Die brückenlose Totem-Pole-PFC-Topologie (Power Factor Correction) ist eine Boot-PFC-Schaltung, die mit nur vier aktiven Schaltern, einer einzigen Induktivität und einem Ausgangskondensator einen hohen Wirkungsgrad ermöglicht. Während zwei der Schalter mit hoher Frequenz schalten, arbeiten die anderen mit der Netzfrequenz, um die Synchrongleichrichtung zu ermöglichen.

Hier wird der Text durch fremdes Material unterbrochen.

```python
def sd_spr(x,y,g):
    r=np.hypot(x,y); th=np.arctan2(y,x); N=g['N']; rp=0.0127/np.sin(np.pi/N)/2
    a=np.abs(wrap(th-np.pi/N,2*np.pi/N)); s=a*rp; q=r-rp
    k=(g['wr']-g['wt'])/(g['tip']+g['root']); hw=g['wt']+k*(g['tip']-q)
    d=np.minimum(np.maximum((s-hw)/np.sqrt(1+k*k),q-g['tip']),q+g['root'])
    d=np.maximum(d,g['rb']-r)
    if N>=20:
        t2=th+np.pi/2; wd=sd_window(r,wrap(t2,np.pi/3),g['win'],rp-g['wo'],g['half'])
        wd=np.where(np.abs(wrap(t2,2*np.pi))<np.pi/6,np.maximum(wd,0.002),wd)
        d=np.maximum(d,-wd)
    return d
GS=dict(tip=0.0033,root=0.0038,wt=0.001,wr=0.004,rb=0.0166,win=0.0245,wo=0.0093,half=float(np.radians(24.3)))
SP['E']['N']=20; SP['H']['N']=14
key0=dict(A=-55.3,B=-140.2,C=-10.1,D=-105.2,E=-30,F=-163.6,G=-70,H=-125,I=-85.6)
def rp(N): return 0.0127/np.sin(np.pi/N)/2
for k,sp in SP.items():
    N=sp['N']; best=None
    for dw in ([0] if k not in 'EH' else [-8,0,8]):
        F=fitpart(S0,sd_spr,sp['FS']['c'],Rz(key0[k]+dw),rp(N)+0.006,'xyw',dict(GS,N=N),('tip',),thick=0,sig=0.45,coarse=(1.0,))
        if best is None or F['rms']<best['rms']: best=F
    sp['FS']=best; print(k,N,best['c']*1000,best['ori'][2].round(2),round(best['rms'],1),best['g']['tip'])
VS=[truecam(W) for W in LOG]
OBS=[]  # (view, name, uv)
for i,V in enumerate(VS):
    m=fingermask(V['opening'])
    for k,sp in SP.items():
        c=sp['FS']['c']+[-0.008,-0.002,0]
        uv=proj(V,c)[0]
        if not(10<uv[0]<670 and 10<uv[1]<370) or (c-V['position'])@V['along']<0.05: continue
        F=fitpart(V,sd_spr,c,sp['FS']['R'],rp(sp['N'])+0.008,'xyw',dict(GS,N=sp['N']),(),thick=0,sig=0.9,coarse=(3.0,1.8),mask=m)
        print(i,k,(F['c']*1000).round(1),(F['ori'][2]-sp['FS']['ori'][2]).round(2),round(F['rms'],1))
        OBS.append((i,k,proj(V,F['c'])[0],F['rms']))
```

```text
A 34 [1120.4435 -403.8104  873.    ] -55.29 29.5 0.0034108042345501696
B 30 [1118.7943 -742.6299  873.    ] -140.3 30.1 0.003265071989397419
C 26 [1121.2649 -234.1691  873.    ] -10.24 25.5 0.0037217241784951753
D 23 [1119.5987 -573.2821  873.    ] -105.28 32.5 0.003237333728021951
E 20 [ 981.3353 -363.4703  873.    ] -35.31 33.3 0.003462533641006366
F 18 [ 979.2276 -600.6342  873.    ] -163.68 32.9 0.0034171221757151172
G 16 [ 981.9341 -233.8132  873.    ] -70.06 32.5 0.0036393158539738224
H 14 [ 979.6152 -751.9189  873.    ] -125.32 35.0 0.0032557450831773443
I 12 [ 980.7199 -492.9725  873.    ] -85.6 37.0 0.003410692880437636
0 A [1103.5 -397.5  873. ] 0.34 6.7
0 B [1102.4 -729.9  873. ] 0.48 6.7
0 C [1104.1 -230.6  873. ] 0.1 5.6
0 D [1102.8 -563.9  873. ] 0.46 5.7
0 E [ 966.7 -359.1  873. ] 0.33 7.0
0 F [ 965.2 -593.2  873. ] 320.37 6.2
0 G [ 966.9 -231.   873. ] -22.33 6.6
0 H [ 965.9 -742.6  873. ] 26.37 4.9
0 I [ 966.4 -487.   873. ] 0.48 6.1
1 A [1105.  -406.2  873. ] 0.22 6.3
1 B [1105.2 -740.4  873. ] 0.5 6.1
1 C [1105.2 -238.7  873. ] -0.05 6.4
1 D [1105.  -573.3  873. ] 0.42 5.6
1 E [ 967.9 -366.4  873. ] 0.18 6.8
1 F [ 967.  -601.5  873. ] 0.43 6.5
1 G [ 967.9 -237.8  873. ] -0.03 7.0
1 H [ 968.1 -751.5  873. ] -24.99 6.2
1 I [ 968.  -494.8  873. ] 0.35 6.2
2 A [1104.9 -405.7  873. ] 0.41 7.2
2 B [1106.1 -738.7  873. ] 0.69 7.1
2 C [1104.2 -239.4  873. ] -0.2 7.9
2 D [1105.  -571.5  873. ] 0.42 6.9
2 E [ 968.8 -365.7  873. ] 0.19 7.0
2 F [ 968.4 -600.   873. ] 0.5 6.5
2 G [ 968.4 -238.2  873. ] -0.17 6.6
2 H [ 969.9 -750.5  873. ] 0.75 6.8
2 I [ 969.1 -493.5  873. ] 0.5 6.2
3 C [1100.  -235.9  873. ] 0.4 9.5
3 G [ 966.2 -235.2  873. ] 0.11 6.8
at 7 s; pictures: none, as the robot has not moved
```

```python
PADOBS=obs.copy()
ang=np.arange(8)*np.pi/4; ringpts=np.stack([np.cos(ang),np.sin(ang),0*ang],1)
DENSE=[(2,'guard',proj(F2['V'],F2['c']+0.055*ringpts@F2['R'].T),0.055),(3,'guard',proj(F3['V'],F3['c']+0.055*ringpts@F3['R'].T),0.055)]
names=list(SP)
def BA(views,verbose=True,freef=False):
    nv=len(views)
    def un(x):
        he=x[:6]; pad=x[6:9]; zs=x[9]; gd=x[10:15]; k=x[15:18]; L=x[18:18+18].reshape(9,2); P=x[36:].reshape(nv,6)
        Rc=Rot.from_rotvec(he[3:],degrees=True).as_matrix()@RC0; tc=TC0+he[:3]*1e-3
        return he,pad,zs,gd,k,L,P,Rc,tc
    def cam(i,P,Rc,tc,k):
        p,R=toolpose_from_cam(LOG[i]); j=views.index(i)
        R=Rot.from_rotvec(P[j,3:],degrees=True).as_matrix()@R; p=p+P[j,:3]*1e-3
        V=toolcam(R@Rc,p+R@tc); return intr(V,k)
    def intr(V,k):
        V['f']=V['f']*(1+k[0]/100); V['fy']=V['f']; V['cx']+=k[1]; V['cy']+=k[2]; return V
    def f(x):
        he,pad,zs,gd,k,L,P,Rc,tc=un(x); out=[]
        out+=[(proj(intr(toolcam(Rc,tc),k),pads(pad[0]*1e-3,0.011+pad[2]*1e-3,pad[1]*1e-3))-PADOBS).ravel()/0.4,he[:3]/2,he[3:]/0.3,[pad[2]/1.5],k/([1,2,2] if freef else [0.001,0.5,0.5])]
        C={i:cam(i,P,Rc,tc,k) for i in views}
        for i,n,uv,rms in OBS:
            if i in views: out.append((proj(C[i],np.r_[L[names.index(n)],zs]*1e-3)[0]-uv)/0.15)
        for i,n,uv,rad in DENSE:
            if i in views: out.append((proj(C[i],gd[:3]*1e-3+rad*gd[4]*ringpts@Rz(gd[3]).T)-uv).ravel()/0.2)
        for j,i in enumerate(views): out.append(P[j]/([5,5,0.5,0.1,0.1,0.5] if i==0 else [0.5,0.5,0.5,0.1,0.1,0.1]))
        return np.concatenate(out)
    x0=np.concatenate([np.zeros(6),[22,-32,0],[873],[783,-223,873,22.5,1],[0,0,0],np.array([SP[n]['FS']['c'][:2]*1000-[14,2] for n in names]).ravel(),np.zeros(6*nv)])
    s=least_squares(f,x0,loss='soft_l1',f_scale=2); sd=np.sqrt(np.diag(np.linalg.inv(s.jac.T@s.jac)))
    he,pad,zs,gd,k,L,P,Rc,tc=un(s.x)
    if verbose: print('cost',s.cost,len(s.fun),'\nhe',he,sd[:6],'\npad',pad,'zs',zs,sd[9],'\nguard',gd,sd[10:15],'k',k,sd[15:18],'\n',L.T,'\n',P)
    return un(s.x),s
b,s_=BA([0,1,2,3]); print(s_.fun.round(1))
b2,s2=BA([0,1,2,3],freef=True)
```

Im nichtlückenden Betrieb (Continuous Conduction Mode, CCM) werden die Transistoren einer hohen Spannung ausgesetzt. Silizium-MOSFETs eignen sich dafür nicht, da bei ihnen in einem solchen Betriebsfall hohe Schaltverluste auftreten. Neue Transistoren mit Wide-Bandgap-Werkstoffen wie etwa Galliumnitrid (GaN) oder Siliziumkarbid (SiC) können die Schaltverluste in einem solchen Betriebsfall deutlich senken und machen damit die praktische Implementierung dieser Art von PFC-Schaltung möglich.
Die grundlegende Funktionsweise dieser Topologie geht aus den Bildern hervor. Dargestellt ist jeweils, welchen Weg der Strom durch die Schaltung während der positiven bzw. der negativen Halbwelle der Netzspannung nimmt. Bei GaN1 und GaN2 handelt es sich um die beiden mit der PWM- Frequenz (nominell 70 kHz) arbeitenden GaN-FETs, während S1 und S2 die beiden Silizium-MOSFETs zur synchronen Gleichrichtung der Netzspannung sind. Diese schalten mit der Netzfrequenz von 50 Hz.
Während der positiven Halbwelle ist GaN2 der aktive Schalter, der mit einem Tastverhältnis D (die durch die Last und die momentane Höhe der Netzspannung bestimmt wird) für einen ansteigenden Strom durch die Boost-Induktivität sorgt. GaN1 ist der Synchronschalter, der mit dem Tastverhältnis 1–D einen Stromfluss von der Boost-Induktivität zum Ausgangskondensator ermöglicht. S2 ist während der positiven Halbwelle der Netzwechselspannung eingeschaltet, S1 dagegen ist ausgeschaltet.
Umgekehrt ist während der negativen Halbwelle der Netzwechselspannung GaN1 der aktive Schalter mit dem Tastverhältnis D, GaN2 dagegen der Synchronschalter mit dem Tastverhältnis 1–D. S1 ist während der negativen Halbwelle der Netzwechselspannung eingeschaltet, S2 dagegen ausgeschaltet.